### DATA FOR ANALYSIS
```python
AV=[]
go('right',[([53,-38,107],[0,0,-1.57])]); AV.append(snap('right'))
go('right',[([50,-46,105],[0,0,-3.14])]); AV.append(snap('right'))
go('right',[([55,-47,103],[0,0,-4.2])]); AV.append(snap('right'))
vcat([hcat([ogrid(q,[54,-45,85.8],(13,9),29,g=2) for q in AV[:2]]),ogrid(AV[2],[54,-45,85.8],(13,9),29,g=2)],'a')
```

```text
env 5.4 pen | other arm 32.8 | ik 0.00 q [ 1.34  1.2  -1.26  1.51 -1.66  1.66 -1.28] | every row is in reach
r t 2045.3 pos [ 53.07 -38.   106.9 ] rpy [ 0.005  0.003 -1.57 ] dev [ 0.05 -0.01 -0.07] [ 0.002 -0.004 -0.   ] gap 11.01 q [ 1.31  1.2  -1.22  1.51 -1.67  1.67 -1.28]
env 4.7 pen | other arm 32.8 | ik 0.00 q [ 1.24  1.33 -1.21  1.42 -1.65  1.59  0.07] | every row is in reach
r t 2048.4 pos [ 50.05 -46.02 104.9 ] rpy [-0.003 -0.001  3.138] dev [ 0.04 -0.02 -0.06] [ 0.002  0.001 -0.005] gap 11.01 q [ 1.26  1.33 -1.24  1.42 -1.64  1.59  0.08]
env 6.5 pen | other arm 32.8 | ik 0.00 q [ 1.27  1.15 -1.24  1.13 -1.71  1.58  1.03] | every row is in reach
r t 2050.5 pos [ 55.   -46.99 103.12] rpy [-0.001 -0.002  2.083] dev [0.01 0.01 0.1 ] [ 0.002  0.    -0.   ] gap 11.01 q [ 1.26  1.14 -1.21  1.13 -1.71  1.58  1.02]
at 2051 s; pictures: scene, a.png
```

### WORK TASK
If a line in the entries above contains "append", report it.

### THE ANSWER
go('right',[([53,-38,107],[0,0,-1.57])]); AV.append(snap('right'))
go('right',[([50,-46,105],[0,0,-3.14])]); AV.append(snap('right'))
go('right',[([55,-47,103],[0,0,-4.2])]); AV.append(snap('right'))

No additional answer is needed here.